The persistence of a small-neck remnant is not uncommon after endovascular coil occlusion of aneurysms. The long-term natural history of these neck remnants is unknown. Furthermore, the few reported cases of autopsy examination of coiled aneurysms are contradictory and inconclusive regarding whether there is endothelialization across the neck of coiled aneurysms. Successful surgical clipping of an aneurysm reapproximates the intima across the neck of the aneurysm, thereby constituting “definitive” treatment. Endovascular techniques such as balloon-assisted remodeling for the treatment of wide-neck aneurysms and three-dimensional coils improve the mechanical blockage of the coils at the neck of the aneurysm and reduce the size and number of neck remnants. Nevertheless, these mechanical techniques have not been shown, as of yet, to promote endothelialization across the neck of coiled aneurysms. Work is in progress to develop neck-bridging devices and coils that are biologically active that will promote endothelialization and scarring across the necks of coiled aneurysms. In addition, new liquid embolic agents are showing promise in early animal studies. Researchers, in collaboration with industry, need to continue and expand these efforts by initiating human clinical trials. When embolic agents are available that consistently result in a biological blockage across the neck of aneurysms, the argument that endovascular treatment of aneurysms is not “definitive” therapy will no longer be valid.

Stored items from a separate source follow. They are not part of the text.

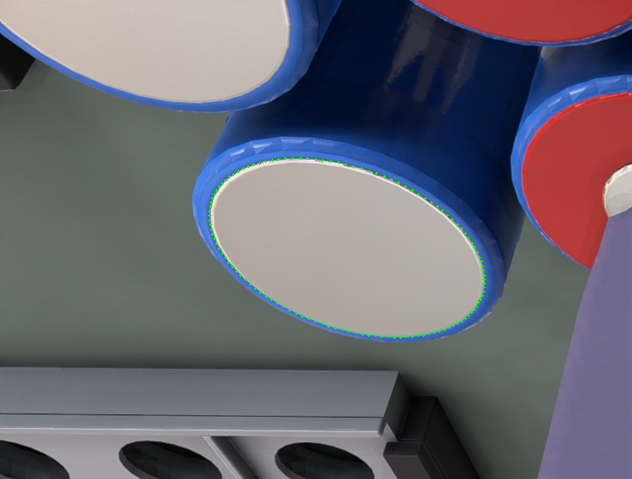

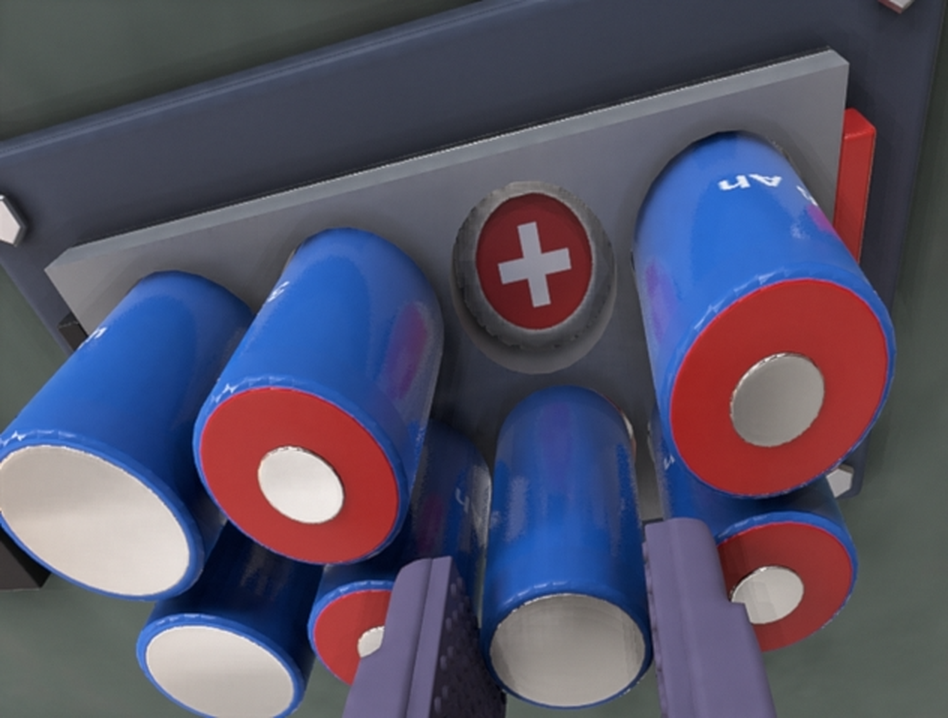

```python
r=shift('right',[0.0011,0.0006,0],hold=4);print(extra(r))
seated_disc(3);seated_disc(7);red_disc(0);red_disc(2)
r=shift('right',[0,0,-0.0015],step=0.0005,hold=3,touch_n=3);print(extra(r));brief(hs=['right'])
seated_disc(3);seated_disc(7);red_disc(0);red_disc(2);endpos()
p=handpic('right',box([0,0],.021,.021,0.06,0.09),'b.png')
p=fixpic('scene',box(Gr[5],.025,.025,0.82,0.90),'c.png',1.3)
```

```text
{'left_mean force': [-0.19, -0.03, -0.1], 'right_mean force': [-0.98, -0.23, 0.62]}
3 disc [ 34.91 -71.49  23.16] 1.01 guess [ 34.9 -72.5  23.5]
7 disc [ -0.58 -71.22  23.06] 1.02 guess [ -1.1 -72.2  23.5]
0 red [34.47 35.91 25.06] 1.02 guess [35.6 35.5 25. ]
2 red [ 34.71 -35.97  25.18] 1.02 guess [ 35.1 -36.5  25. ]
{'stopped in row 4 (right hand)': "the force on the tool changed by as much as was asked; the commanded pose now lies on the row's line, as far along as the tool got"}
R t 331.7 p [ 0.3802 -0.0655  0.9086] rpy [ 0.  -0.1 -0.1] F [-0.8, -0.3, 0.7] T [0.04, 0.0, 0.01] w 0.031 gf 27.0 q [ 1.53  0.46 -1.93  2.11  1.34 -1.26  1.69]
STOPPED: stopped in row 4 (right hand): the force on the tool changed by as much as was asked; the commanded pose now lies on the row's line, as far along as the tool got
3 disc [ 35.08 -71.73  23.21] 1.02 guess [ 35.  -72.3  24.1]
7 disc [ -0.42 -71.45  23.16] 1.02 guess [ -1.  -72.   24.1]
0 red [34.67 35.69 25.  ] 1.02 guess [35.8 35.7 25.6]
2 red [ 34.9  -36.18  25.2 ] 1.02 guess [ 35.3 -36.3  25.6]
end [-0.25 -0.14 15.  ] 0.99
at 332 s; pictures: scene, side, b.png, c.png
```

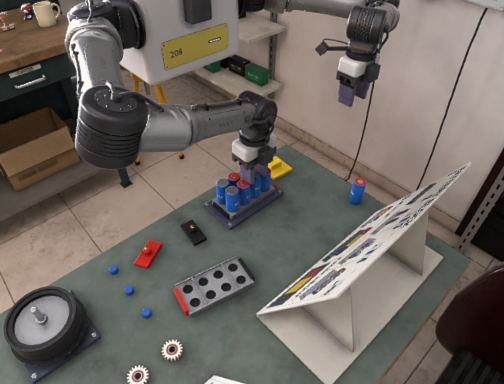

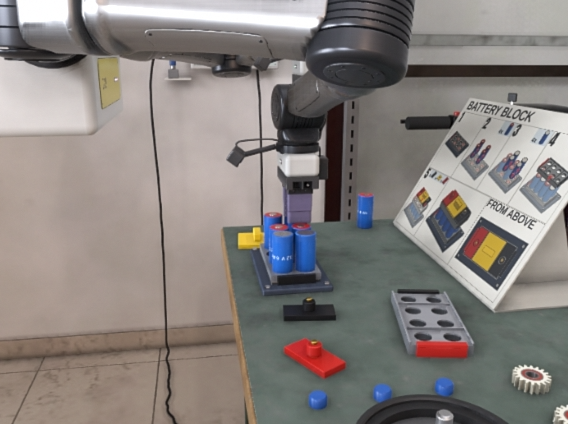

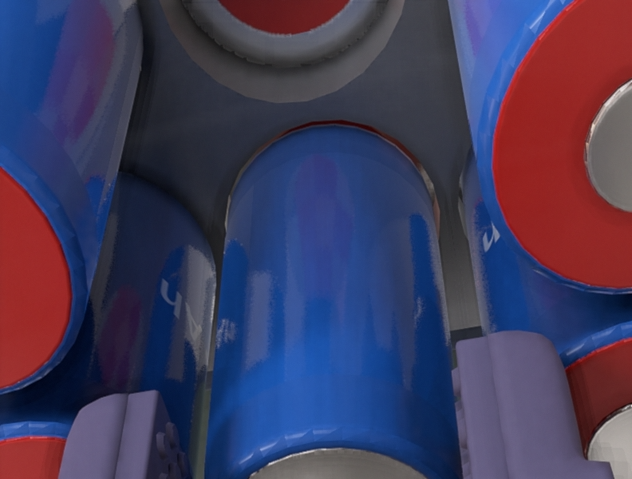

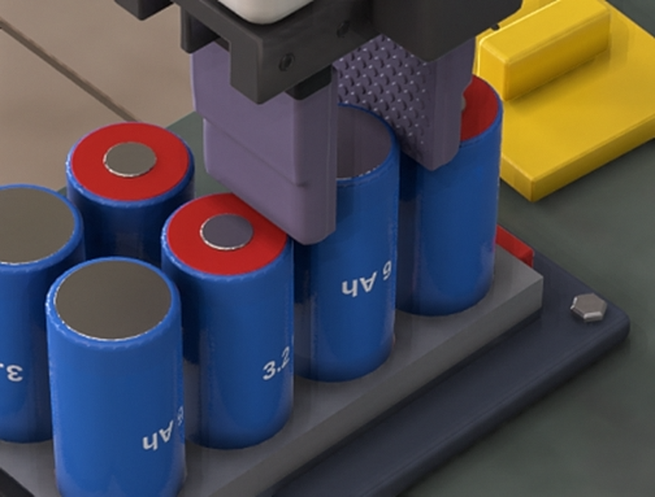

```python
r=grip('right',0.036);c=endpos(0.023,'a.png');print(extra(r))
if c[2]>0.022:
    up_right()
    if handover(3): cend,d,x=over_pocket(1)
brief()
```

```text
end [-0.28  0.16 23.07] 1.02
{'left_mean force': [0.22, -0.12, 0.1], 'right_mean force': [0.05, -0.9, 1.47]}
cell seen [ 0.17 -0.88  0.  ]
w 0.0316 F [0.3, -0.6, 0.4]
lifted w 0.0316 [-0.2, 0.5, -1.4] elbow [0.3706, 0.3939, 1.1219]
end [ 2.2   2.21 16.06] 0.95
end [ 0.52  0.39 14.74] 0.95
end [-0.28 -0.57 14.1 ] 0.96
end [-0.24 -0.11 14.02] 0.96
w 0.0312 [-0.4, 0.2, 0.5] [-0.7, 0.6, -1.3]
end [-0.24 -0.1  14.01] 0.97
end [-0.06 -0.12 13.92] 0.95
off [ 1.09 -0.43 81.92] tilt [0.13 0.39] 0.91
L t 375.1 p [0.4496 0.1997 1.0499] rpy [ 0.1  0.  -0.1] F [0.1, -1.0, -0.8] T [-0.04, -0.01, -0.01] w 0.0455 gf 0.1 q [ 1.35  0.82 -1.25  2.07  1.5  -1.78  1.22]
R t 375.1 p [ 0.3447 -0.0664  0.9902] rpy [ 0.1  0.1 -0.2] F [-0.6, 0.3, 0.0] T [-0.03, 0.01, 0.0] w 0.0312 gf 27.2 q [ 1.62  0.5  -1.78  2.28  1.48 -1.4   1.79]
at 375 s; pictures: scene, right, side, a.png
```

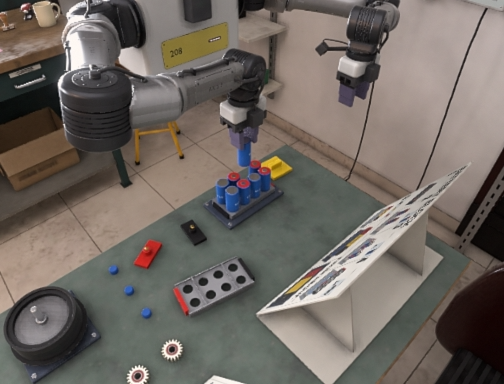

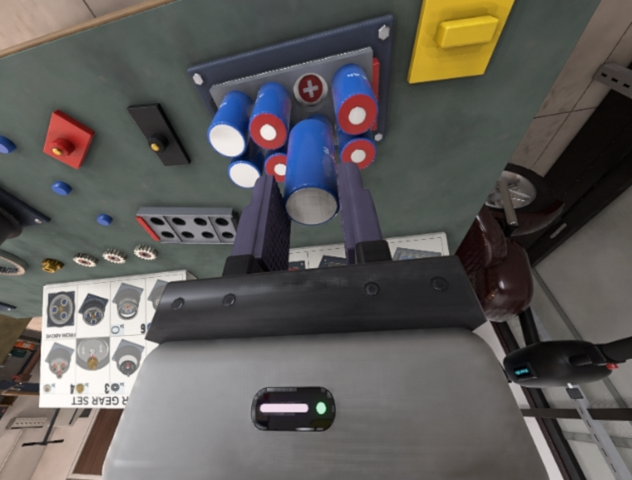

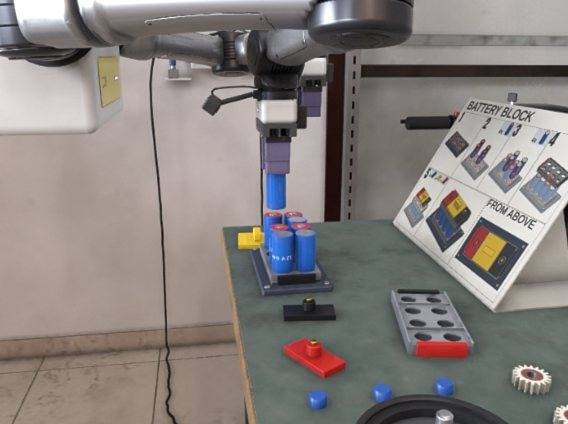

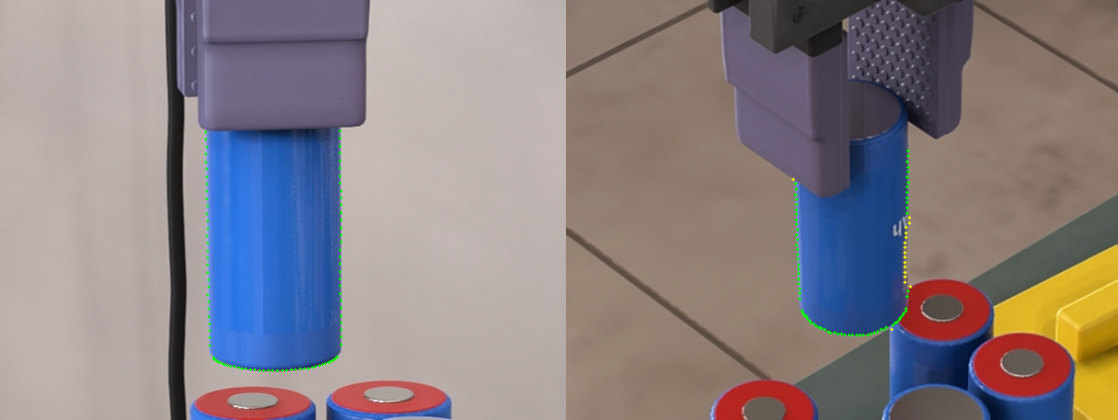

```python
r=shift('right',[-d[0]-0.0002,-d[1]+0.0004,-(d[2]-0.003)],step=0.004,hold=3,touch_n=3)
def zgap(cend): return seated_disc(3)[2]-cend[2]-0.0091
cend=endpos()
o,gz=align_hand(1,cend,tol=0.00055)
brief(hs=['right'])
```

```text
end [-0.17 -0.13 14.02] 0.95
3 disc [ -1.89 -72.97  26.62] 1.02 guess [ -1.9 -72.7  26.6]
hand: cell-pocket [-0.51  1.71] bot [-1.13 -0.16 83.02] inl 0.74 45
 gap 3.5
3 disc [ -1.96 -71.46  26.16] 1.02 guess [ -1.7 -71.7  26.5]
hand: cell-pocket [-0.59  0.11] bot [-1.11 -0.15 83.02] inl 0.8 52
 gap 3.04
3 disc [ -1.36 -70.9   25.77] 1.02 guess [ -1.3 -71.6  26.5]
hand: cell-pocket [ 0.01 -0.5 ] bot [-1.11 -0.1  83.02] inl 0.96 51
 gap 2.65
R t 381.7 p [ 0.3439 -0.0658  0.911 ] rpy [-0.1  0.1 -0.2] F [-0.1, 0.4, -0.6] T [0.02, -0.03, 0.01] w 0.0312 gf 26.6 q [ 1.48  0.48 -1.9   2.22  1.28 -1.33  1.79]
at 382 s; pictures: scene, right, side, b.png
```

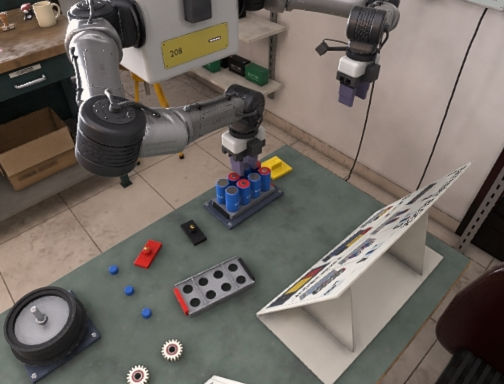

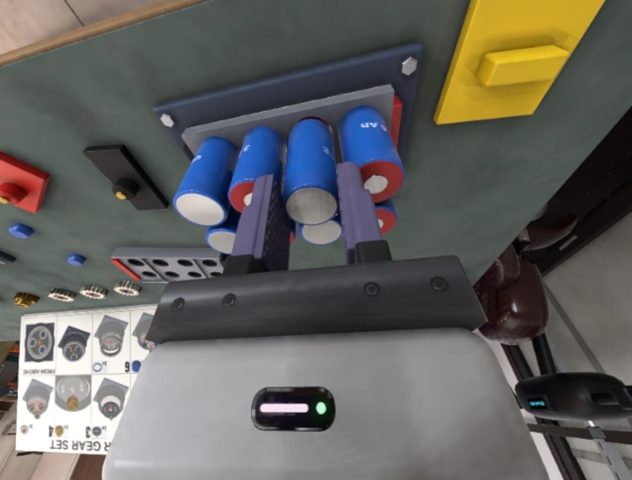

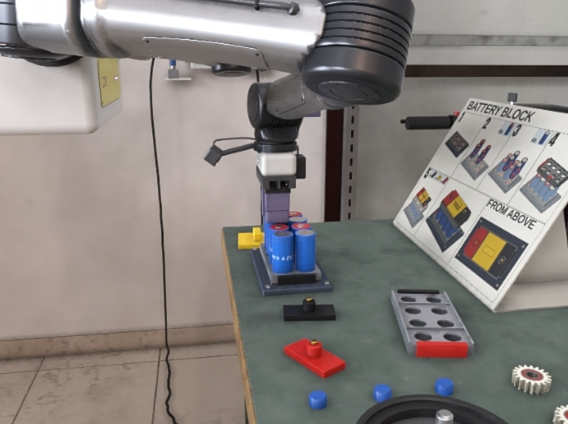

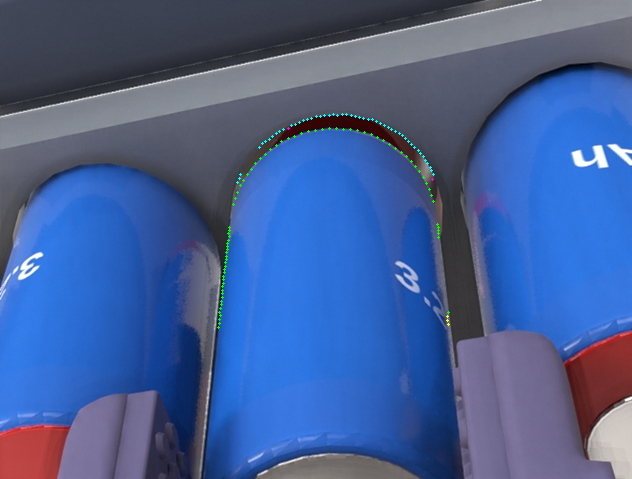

Because we are using a new technology that lacks long-term follow-up results and, because of the high incidence of persistent neck remnants, we are forced to perform frequent follow-up angiographic examinations. Thus, the claim that endovascular coil occlusion of aneurysms is a “high-maintenance” procedure that commits patients and their physicians to years of follow-up gains credence. Repeated conventional angiographic procedures for following up stable neck remnants are onerous for the patient and detract from the appeal of recommending this less invasive procedure upon initial patient presentation. In this issue of the AJNR, Kähärä and colleagues (page 1470) present the results of their study by comparing findings of MR angiography (MRA) with conventional angiography in the follow-up evaluation of aneurysms endovascularly treated with the GDCs. Although the numbers are small, their results are encouraging. Using commonly available 3D time-of-flight pulse sequences and targeted maximum-intensity-projection reconstructions, they found the overall sensitivity of MRA and the positive predictive value were both 90% for revealing neck remnants, and the specificity of MRA was 91% for ruling out neck remnants. With verification of Kähärä and colleagues' results from other centers, and additional refinement of pulse sequences specifically developed and tailored to evaluate coiled aneurysms, it is very realistic to believe that MRA will become the primary imaging method for following up endovascularly treated aneurysms. When that is accomplished, the assertion that endovascular coil occlusion of aneurysms is a “high-maintenance” procedure necessitating frequent invasive angiographic follow-up examinations will no longer be true.
We must remain cognizant of the relatively early infancy of endovascular coil occlusion as a method of treatment of cerebral aneurysms. Improvements in technology and noninvasive imaging follow-up will occur. When this happens, it will not be possible to ignore the tremendous clinical results that already have been reported. The overlying issues of turf, egos, and economics will need to give way to the scientific data. Endovascular treatment will become the preferred method of treatment for the majority of cerebral aneurysms in the near future.